By Anand Teltumbde
Summary of this article
- A reading and discussion on the Kunan-Poshpora mass rape case became a scene of violence and institutional capitulation at APU
- APU was set up in 2010 to create space for rigorous liberal arts education and engagement with social justice issues that mainstream Indian universities tend to avoid
- The attack on APU must be understood within the broader pattern of systematic assault on campus autonomy in India since 2014.
On February 24, 2025, Azim Premji University (APU) in Bengaluru joined the growing list of Indian campuses where academic freedom has been violently attacked and administratively betrayed. What was planned as a reading and discussion on the Kunan-Poshpora mass rape case which is alleged to have occurred in Kashmir 35 years ago, became a scene of violence and institutional capitulation. The incident reveals a coordinated national pattern: right-wing groups attack, administrators buckle, and spaces for critical inquiry are eliminated. APU, founded with explicit commitment to liberal values, has demonstrated that even institutions created specifically to resist ideological capture cannot withstand the sustained assault on academic freedom under the Bharatiya Janata Party government’s rule.
Established in 2010 with funding from Wipro founder Azim Premji, APU aimed to create space for rigorous liberal arts education and engagement with social justice issues that mainstream Indian universities increasingly avoided. APU distinguished itself through substantial scholarships ensuring economic diversity, interdisciplinary programs focused on inequality, faculty committed to critical inquiry, and institutional structures designed to resist political interference that had compromised other universities.
Over its first decade, APU established significant reputation. Its education programmes attracted students committed to working in underserved areas. Its development studies engaged seriously with caste, gender, and minority rights. Students described a campus culture encouraging critical thinking and engagement with uncomfortable questions about power and injustice. But this success made APU a target. As Hindu nationalism systematically captured Indian institutions, spaces maintaining independence became threats to be neutralised.
The Systematic Capture of Indian Campuses
The attack on APU must be understood within the broader pattern of systematic assault on campus autonomy since 2014. University after university has faced similar trajectories: students organising around issues challenging Hindu nationalism are targeted by the Akhil Bharatiya Vidyarthi Parishad (ABVP); administrations respond by disciplining activists rather than protecting them; and universities transform from spaces of inquiry into sites of ideological conformity.
IIT Madras in 2015 banned the Ambedkar Periyar Study Circle following ABVP complaints that the group was promoting ‘hatred against the Prime Minister.’ The University of Hyderabad in 2016 suspended five Dalit students including Rohith Vemula following a BJP minister’s demand for action against ‘anti-national’ activities. Vemula’s subsequent suicide exposed the lethal consequences of administrative complicity in political persecution. Jawaharlal Nehru University in 2016 saw students arrested on sedition charges following an event on Kashmir, with ABVP activists attacking students and journalists on campus. Allahabad University in 2017 witnessed students protesting fee hikes facing police violence and mass suspension. Banaras Hindu University in 2017 saw female students protesting inadequate security being lathi-charged by police on campus at night. Minor skirmishes abound across the country. The latest episode at JNU, where the police blocked a democratic protest march by students, used force against them and made arrests, is part of this troubling pattern.

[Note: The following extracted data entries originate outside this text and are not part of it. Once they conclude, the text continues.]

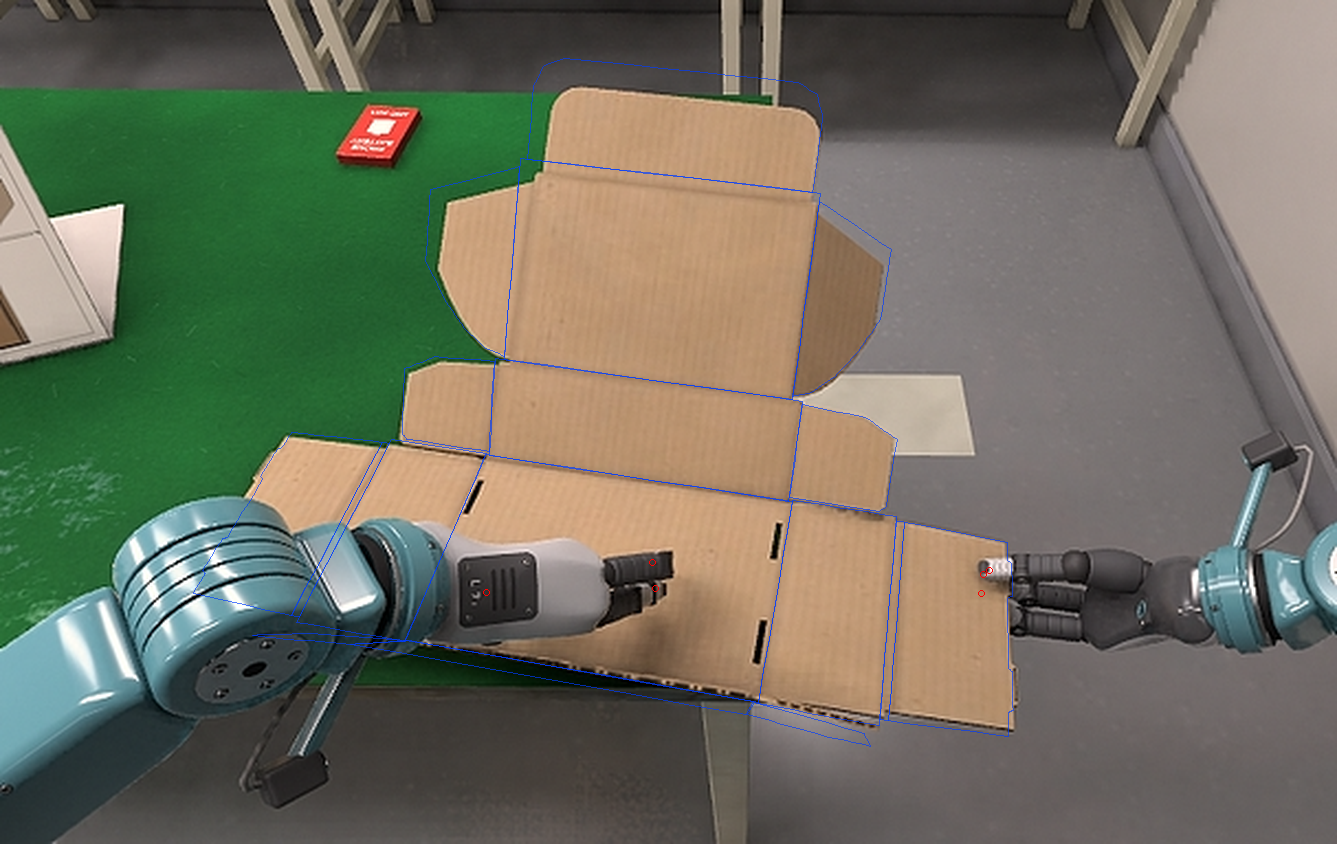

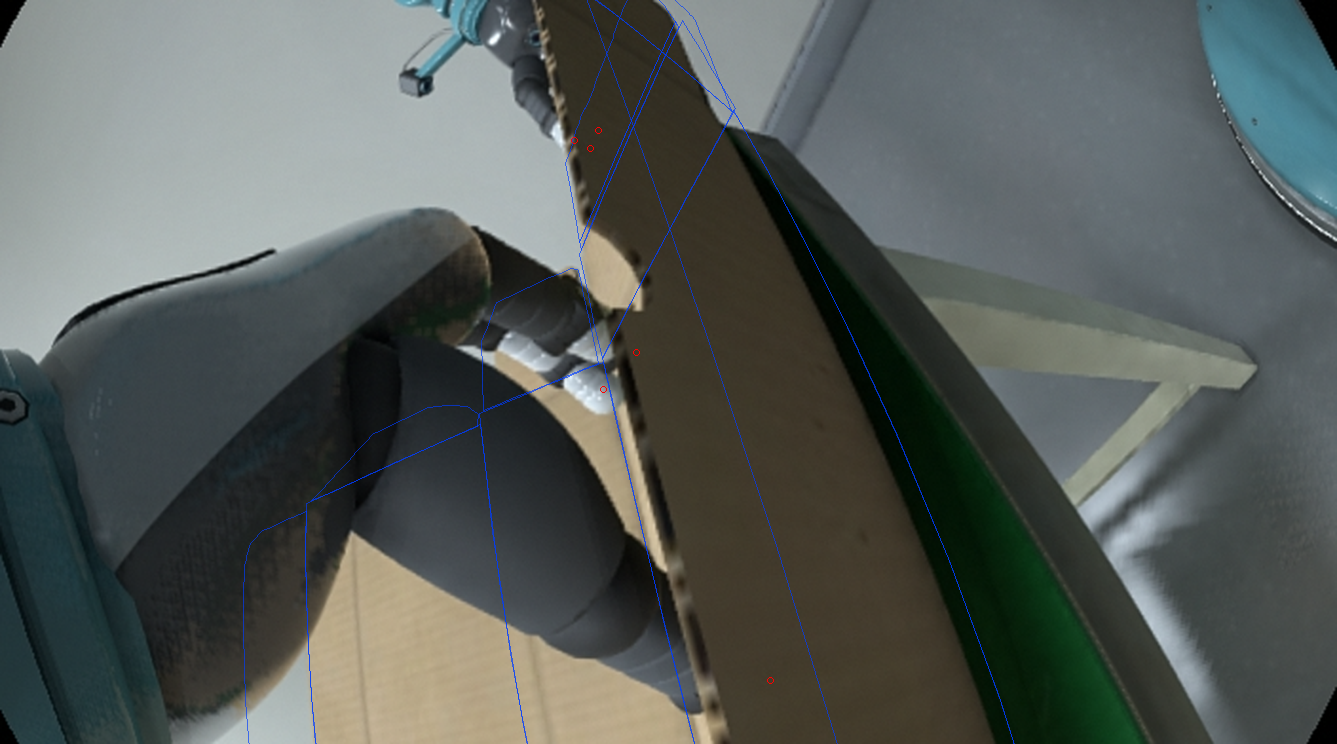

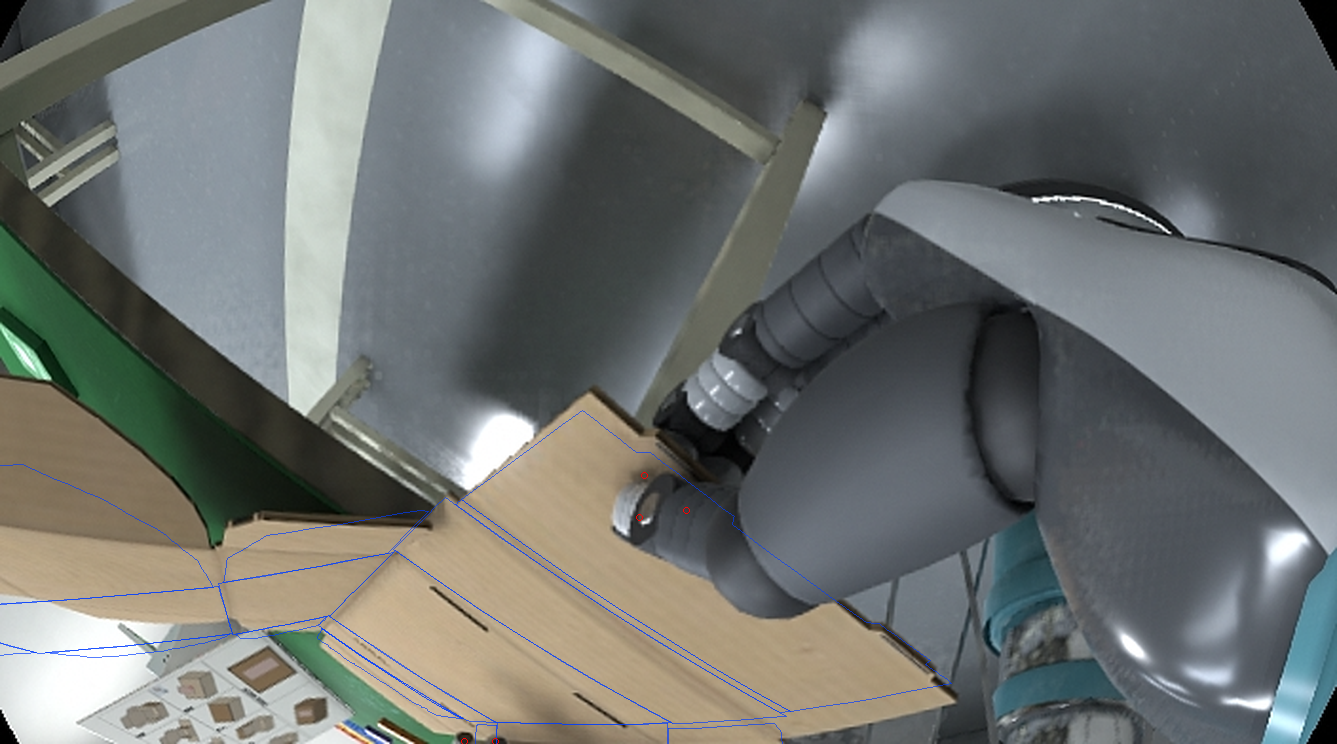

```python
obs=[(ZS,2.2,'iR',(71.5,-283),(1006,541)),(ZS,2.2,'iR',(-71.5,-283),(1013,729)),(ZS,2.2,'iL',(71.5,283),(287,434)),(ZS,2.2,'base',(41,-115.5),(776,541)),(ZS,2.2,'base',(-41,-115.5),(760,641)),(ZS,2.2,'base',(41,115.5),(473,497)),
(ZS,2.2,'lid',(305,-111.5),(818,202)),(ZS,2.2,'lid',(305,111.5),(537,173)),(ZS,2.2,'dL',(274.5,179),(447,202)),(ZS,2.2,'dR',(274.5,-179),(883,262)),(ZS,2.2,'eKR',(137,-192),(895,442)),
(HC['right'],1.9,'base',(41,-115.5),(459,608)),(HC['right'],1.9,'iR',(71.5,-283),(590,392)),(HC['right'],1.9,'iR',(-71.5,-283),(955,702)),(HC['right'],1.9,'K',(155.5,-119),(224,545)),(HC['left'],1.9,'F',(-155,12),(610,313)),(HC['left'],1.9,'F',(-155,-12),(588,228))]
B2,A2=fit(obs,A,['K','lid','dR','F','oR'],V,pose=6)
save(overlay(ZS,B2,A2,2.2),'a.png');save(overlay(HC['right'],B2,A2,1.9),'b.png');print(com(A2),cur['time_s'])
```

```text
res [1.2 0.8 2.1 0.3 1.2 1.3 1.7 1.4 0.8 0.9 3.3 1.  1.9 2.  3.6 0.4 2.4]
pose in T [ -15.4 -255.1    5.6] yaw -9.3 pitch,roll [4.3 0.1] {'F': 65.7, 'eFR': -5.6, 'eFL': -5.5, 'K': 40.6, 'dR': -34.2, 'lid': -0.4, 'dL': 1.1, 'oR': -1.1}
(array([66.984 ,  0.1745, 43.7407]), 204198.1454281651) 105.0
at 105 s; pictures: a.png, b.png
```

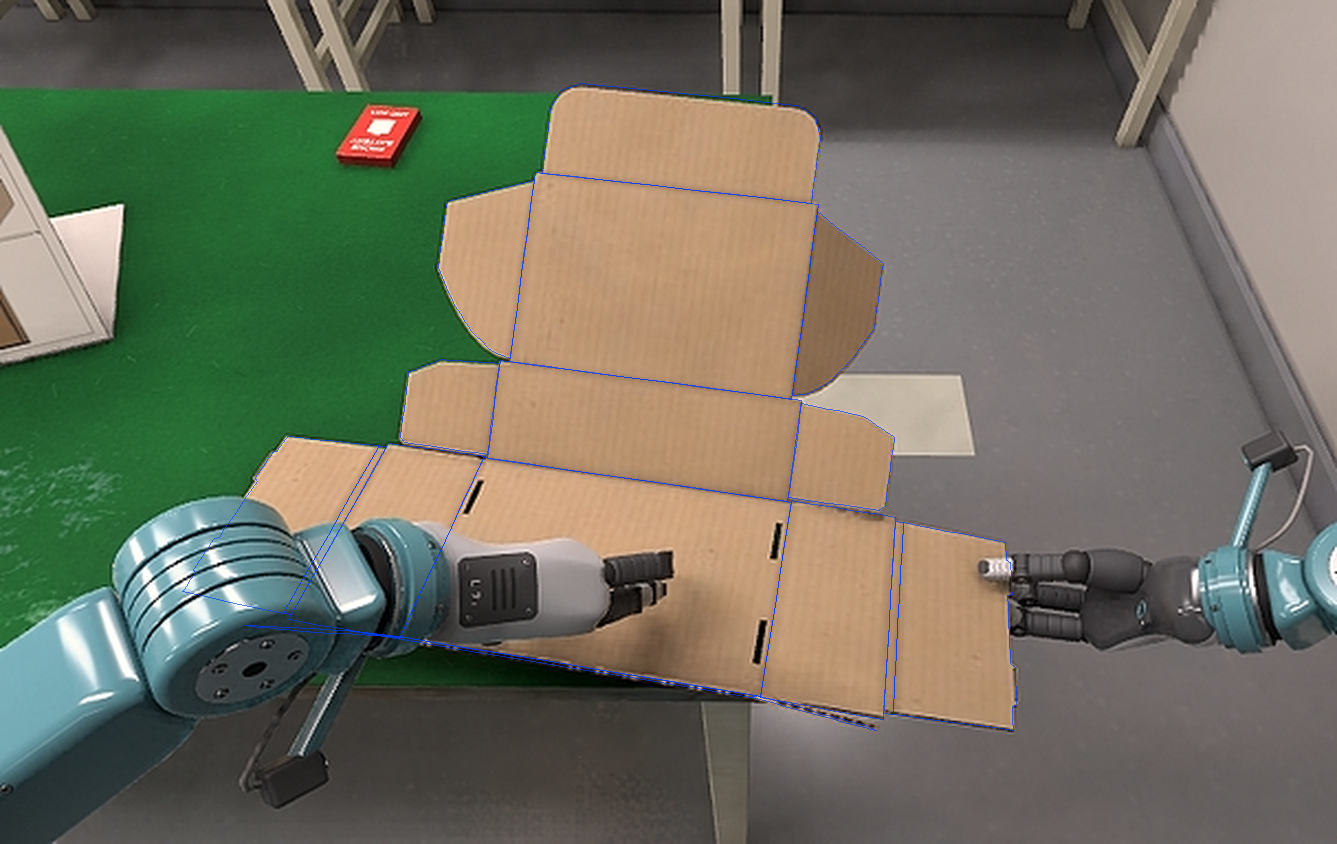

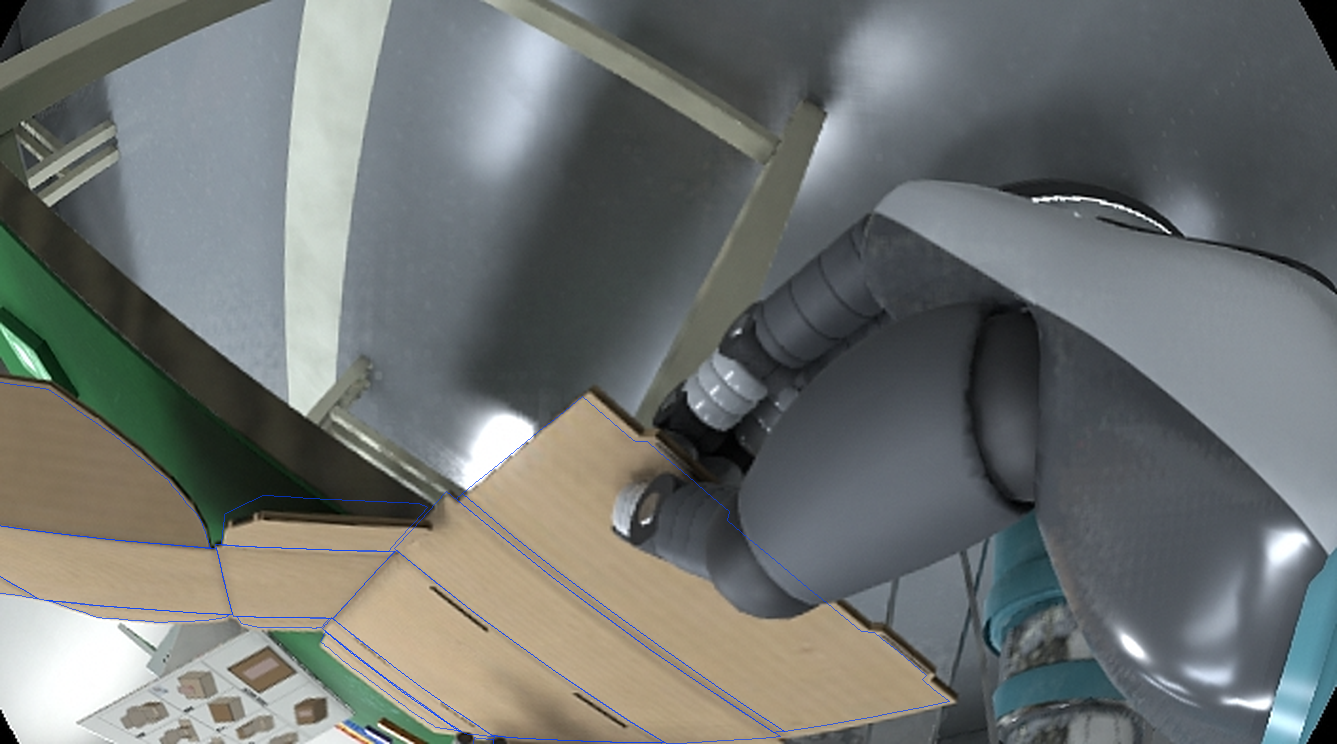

This pattern is normalised in Indian campus life. The ABVP targets student activists organising around caste justice, minority rights, or left politics. Administrations discipline students for creating ‘disturbance’ rather than protecting them. Police and courts treat activism as potential criminality. Media amplifies ‘anti-national’ narratives while minimising right-wing violence. The cumulative effect chills dissent as students recognise that organising invites violence, discipline, prosecution, and stigmatisation.
Spark: Creating Spaces for Political Consciousness
The Spark Reading Circle emerged from students’ recognition that spaces for political discussion were disappearing. In universities dominated by placement-focused careerism and atmospheres of fear, Spark sought to create deliberate space for reading and discussing social and political issues—caste, gender, labour, Kashmir, communalism, state violence—precisely the topics the BJP government has worked to render taboo.
Spark operated through publication and discussion circles, bringing students together for structured engagement with texts and issues, creating communities of inquiry and political education where formal curricula avoided controversy and faculty faced pressure against political engagement. The Kunan-Poshpora discussion that ABVP attacked exemplifies this approach. The 1991 mass rape of Kashmiri women by Indian Army personnel has been documented, though the military has never acknowledged it. Discussing this means confronting uncomfortable truths about state violence and military impunity—precisely what right-wing groups cannot tolerate because it threatens narratives of the state as benevolent protector.